Summary of orientational and positional ordering of LCs with respect to optical direction (n¯). Thermal mobility descreases in proceeding from left to right.

When these mesophases form layers with an inter-layer distance (d), they produce structures with the highest packing density and greatest long-range orientational and positional order.

Chiral dopants are optically active LC materials used to create helical structures in a host nematic LC mixture [35]. In keeping with this theme, cholesteric mesophases can be obtained by doping a nematic LC with the appropriate chiral agents (Figure 8 [84]. The most distinguishing and desirable outcome of obtaining a cholesteric mesophase is the ability to selectively reflect light. Here, the reflected wavelength, λmax, is determined by n, the average refractive index, and P, the helix pitch (Eq. (5)):

Figure 8.

Illustration of the formation of a chiral nematic mesophase via the addition of chiral dopant to a nematic LC.

λmax=nPE5

The size of the cholesteric mesophase formed is half of the helix pitch. The helical pitch obtained will depend on the molecular structure and concentration of the chiral agent.

2.6 LC based film compositions

To permit the industry-scale production and processing of LC-based smart device films, a prepolymer component with appropriate physicochemical traits is selected to (i) physically disperse/support the LC component prior to curing; (ii) impart solid state LC immiscibility and liquid state LC miscibility, as well as film compliancy during curing; and (iii) yield acceptable transparency, amorphicity, and mechanical traits in the cured product [83]. The principle role of the resultant polymer matrix is to (i) encapsulate the LC as nanodroplets, (ii) direct the orientation of LC molecules in contact with the alignment layer (generally reverse-mode PDLC (R-PDLC)), and (iii) physically stabilize the LC mixture (i.e., PSLC). In the case of direct-mode PDLC (D-PDLC), the most conventional means of polymer matrix formation is photopolymerization. In this approach, LC-compatible monomers and photo-initiators are used, forming a polymer matrix. The influence of various matrix monomers and photoinitiators on LC device performance has been characterized using the example of commercially available Merck E7, a well-known mixture of four mesogens [85, 86, 87]. Such work on E7 served as a useful reference, encouraging many research groups to conduct similar investigations on industrial or academically significant alternative systems.

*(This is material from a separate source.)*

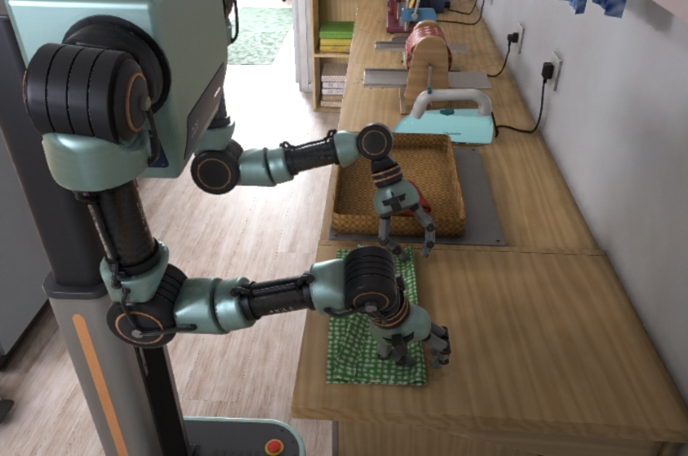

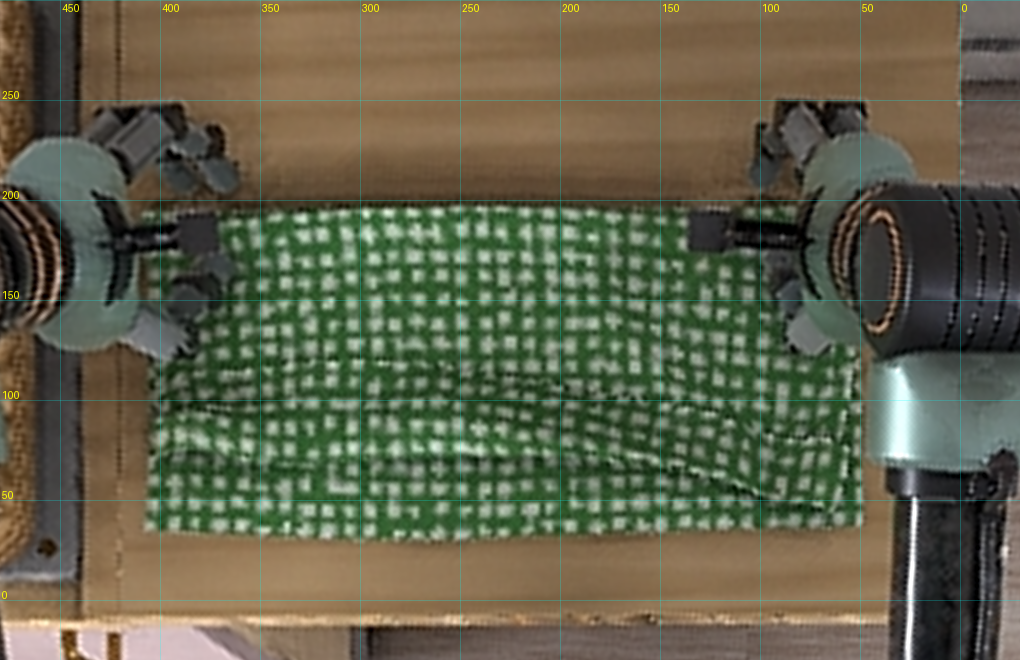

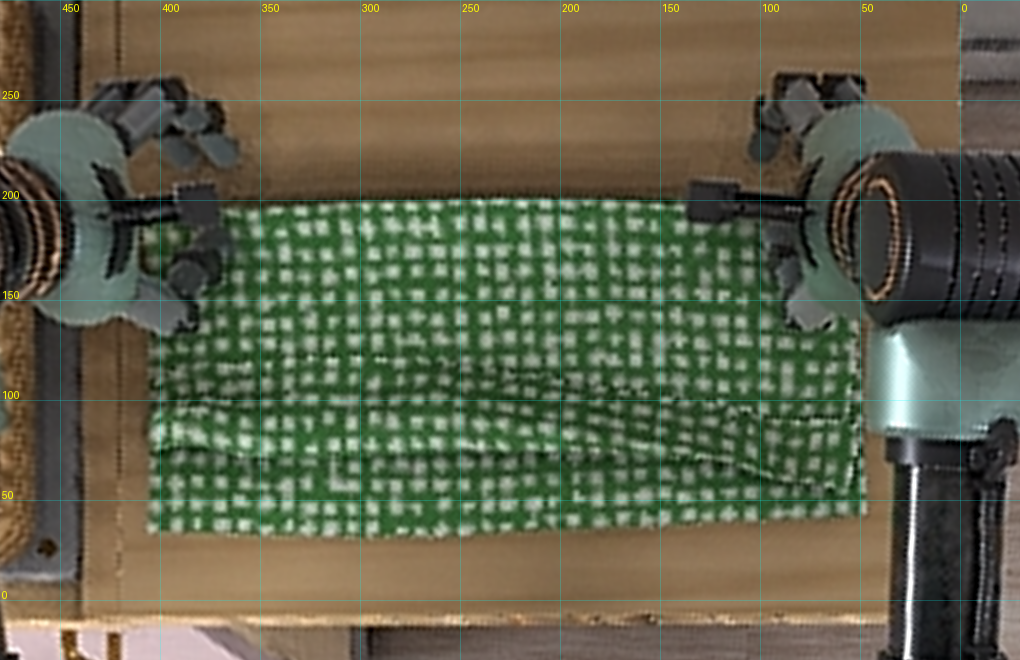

In this section, we will focus on the LC response to electric field stimuli. Conventional PDLCs (also known as direct-mode, D-PDLC, or normal-mode, N-PDLC) are the most popular compounds used in smart windows production. Overall, the formulation is a mixture of LC and polymer, the latter typically being greater than >40 wt%. In producing N-PDLC devices, mesogens are initially blended into a polymer matrix. The insolubility of these low molecular weight LCs within the polymer matrix leads to a phase separation, yielding nanosized LC droplets embedded along the matrix. The mixture obtained initially appears milky white, given the mismatch between the refractive indices of LC and polymeric matrix [88]. Said mixture is then sandwiched between two transparent conductive electrodes (with PET films typically used as backing). Further cross-linking (curing) of reactive groups within the mixture is achieved via UV exposure or the application of heat.

In N-PDLC, electric fields applied across the electrodes are used to toggle the device between the opaque (Voltage OFF) and transparent (Voltage ON) states. Typically, AC voltages (50–100 Vrms) at frequencies of less than 100 Hz are employed [89]. When a sufficiently high voltage is applied so as to align the LC director in the direction of electric field, the refractive index difference between LC and polymer matrix minimizes, allowing incident light to enter the system so as to yield an optically transparent mixture. This minimum refractive index value is highly dependent on the chemical structure of the LC and polymer. Work is ongoing to further diminish this value.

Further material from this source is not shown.